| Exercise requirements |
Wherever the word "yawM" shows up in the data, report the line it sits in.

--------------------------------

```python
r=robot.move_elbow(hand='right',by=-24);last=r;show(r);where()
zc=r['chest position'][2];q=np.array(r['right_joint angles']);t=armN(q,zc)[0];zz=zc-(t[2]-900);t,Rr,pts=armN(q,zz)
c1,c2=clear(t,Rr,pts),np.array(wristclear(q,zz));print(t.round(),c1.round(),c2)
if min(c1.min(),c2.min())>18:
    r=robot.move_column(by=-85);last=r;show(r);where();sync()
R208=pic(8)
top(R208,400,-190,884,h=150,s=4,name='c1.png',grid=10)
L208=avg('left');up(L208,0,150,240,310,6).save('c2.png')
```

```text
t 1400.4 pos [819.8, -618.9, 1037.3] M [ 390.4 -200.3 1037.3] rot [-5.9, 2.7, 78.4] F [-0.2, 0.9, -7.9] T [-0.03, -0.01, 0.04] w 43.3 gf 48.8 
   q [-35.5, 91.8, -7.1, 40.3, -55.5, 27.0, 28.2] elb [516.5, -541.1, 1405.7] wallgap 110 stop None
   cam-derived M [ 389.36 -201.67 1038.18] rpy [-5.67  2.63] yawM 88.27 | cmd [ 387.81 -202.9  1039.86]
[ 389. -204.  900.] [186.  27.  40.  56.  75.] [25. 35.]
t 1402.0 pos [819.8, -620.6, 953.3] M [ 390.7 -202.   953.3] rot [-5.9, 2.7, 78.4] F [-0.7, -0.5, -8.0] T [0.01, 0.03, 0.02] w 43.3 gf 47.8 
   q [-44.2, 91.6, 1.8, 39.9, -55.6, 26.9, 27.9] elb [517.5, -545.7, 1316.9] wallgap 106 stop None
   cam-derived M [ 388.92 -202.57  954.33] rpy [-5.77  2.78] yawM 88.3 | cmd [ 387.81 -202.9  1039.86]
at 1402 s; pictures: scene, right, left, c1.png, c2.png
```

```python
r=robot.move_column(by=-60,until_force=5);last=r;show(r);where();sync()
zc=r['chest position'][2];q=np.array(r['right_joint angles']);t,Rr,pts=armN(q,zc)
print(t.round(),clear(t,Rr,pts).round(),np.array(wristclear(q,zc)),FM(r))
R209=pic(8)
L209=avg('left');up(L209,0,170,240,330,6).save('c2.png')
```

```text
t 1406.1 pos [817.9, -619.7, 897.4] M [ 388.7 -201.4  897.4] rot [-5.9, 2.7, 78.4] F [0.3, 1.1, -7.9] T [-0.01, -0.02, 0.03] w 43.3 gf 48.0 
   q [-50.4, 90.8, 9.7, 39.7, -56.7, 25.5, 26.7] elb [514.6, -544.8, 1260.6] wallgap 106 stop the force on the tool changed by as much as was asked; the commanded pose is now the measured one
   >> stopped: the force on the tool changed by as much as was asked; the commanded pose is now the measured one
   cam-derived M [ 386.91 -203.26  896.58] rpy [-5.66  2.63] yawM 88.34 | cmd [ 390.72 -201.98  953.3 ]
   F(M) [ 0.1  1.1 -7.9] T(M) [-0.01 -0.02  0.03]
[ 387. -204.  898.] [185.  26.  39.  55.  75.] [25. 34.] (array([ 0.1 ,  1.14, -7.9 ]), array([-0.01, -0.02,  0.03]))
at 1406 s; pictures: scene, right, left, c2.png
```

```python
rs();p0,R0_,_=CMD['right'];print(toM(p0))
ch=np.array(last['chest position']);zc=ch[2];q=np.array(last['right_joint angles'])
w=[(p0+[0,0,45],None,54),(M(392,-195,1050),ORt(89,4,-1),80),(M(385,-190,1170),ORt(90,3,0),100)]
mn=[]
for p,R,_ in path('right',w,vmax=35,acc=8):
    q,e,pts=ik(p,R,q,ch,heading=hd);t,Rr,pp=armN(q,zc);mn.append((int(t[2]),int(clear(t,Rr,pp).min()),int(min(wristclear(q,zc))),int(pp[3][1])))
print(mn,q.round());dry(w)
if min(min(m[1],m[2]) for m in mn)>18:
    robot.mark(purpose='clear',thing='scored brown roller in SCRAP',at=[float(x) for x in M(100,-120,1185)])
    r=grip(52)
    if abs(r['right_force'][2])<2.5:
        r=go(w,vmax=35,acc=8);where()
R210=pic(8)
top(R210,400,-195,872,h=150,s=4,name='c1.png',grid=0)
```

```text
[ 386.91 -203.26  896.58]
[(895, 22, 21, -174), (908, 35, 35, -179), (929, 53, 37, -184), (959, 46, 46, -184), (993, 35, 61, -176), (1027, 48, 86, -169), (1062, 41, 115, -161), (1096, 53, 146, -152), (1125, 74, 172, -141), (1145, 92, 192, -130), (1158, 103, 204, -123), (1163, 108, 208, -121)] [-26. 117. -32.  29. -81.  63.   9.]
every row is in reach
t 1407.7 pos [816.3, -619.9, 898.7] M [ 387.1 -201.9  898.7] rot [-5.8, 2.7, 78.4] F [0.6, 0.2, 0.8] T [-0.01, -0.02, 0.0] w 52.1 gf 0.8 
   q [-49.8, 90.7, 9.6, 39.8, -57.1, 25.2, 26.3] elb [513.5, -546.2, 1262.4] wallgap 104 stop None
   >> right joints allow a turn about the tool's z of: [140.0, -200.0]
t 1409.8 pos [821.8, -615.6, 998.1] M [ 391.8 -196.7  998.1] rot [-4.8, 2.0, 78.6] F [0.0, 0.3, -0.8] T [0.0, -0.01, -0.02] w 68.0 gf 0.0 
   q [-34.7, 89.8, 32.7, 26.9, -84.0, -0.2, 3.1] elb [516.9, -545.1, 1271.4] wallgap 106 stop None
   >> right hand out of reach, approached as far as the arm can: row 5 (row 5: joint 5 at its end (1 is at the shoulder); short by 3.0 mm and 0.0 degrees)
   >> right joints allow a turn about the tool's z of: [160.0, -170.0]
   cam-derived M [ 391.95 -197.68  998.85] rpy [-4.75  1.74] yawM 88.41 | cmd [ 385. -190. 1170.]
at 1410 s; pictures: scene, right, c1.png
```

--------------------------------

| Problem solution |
   cam-derived M [ 389.36 -201.67 1038.18] rpy [-5.67  2.63] yawM 88.27 | cmd [ 387.81 -202.9  1039.86]
   cam-derived M [ 388.92 -202.57  954.33] rpy [-5.77  2.78] yawM 88.3 | cmd [ 387.81 -202.9  1039.86]
   cam-derived M [ 386.91 -203.26  896.58] rpy [-5.66  2.63] yawM 88.34 | cmd [ 390.72 -201.98  953.3 ]
   cam-derived M [ 391.95 -197.68  998.85] rpy [-4.75  1.74] yawM 88.41 | cmd [ 385. -190. 1170.]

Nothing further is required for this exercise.